Julian Whybra wrote:
ymob
Frederic, the location of each battalion's ammunition waggons WAS unquestionably between the rear of each camp and the mountain.
You wrote: "Why are not men of NNC who brought the ammunition boxes but two men of the 24th escorted by a Sergeant of the NNC?"  Answer: 1.  It was the duty of 1/24th bandsmen to act as ammunition carriers (and stretcher bearers) during a battle.  2.  The 24th soldiers were not escorted by a sergeant of the NNC.  He was helping them.  It would have taken 3 men to carry 2 boxes.  They had rope handles at either end.

Bonsoir à tous,
Without jeopardizing this comment from Mr Whybra, I think my initial assumption is always possible. It is only more difficult to demonstrate.
Mr Whybra and Mr Allewell (since his title of Doctor) wrote that the location of each battalion's ammunition waggons was unquestionably between the rear of each camp and the mountain. According to Frank: "The individual companies had their waggons parked along the base of the mountain at the head of each of the camp areas. Theres nothing to suggest the NNC were any different in which case the NNC ammunition wagons would have been the closest to the firing lines. The Regimental reserve plus supplies were parked along the saddle.
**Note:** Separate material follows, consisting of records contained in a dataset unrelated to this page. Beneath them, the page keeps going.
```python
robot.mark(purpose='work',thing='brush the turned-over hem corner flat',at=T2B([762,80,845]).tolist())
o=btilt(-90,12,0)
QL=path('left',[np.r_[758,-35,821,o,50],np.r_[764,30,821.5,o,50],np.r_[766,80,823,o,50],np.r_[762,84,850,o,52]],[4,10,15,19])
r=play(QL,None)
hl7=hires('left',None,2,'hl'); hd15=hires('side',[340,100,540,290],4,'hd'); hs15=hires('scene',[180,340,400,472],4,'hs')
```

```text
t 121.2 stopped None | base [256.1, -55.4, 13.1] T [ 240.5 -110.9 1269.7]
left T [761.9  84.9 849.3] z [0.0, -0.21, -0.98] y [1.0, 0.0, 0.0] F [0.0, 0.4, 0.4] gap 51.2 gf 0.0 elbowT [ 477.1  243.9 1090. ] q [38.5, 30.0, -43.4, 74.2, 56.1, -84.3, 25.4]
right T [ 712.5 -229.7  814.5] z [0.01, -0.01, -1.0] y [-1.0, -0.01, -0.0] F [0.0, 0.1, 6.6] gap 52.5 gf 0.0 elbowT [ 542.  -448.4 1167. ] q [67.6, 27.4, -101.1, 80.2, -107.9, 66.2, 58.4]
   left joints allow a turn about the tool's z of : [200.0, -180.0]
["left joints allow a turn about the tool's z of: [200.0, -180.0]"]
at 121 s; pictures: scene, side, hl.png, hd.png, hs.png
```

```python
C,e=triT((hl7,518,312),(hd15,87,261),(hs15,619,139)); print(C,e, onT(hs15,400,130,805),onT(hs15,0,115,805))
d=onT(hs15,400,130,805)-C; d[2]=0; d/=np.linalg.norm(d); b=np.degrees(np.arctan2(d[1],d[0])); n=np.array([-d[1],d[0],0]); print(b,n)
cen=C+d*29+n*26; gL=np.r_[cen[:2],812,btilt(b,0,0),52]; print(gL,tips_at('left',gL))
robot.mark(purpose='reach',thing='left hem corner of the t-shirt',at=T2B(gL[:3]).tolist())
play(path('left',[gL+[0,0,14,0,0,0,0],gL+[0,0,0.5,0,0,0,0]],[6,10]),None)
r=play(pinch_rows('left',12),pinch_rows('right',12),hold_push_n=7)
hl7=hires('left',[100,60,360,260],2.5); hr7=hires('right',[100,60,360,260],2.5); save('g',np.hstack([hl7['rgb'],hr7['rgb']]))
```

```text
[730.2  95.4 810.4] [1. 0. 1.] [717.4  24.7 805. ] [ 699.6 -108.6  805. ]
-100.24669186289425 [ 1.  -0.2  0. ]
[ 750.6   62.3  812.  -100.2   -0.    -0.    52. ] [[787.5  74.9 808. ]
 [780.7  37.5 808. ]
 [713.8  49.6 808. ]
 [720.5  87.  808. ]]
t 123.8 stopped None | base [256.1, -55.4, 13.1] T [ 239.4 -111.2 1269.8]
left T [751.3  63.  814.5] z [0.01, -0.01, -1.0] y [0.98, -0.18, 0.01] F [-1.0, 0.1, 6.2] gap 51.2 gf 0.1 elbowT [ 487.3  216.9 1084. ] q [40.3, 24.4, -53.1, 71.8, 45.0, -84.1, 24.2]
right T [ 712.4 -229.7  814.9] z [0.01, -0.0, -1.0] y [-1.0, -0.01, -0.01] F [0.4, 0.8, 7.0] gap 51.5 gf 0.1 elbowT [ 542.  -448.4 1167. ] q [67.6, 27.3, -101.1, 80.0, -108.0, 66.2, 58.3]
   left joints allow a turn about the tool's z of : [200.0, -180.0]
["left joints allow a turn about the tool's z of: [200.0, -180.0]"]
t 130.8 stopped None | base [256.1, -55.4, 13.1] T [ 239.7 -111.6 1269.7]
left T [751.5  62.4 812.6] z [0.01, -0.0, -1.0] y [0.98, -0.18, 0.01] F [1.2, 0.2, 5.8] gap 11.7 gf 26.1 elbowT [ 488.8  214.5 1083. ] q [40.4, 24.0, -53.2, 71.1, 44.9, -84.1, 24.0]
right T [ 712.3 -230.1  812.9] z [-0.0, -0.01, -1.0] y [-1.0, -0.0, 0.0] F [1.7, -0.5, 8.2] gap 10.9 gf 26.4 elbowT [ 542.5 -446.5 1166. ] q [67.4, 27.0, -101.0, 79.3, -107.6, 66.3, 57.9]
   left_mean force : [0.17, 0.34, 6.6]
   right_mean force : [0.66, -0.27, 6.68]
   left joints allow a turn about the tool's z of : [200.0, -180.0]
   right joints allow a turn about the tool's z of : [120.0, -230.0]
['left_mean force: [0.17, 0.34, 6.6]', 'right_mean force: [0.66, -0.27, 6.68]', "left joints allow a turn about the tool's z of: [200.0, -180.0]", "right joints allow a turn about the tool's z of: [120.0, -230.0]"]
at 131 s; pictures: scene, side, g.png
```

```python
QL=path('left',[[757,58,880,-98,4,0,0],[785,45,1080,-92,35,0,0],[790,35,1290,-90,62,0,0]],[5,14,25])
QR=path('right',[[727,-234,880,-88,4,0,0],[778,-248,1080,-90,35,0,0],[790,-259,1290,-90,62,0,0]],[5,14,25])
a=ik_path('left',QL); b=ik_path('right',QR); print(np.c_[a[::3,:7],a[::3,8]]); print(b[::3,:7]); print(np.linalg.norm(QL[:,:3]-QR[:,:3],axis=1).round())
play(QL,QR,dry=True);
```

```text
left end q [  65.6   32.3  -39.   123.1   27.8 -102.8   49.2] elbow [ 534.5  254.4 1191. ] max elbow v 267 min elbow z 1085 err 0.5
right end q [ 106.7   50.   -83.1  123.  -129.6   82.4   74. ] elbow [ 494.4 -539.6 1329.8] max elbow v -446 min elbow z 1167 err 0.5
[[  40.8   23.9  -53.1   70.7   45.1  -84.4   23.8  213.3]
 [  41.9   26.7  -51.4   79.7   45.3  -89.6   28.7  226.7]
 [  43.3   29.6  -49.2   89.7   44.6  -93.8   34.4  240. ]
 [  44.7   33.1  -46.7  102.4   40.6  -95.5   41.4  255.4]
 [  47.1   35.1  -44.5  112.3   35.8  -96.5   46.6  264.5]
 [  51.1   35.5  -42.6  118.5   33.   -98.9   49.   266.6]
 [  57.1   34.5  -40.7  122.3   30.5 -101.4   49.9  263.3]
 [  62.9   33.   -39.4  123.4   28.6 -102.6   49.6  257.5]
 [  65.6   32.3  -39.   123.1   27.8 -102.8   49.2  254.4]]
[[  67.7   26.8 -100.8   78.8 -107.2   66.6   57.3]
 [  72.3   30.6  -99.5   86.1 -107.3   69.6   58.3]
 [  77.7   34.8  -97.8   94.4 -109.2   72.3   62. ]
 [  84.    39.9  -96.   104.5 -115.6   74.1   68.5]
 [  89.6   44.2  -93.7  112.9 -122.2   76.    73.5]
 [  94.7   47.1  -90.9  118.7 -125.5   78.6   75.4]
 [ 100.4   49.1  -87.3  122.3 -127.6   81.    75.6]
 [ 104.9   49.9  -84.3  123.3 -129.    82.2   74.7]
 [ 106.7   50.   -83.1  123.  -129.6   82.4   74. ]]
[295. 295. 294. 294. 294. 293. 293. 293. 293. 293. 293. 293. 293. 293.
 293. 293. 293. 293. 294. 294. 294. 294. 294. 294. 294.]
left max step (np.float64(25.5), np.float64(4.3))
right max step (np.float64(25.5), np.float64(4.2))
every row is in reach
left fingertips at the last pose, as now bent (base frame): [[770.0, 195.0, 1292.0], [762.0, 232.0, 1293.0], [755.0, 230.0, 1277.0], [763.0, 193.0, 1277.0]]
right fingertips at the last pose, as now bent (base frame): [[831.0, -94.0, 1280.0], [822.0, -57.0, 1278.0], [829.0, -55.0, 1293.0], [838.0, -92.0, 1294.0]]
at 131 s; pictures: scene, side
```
It depends really exactly where Lonsdales men were along the ridge, closest to Durnford would put the nearest wagons as either the 1st or 2nd/24th. Closer to the guns it would have been their own".

Hypothesis:
Given the situation, the men of Lonsdale could go to the nearest ammunition wagons, those of the 24th.

So, it might be interesting to answer to this question: Who was to receive the ammunition prepared by Essex (scotch card) and Smith-Dorrien?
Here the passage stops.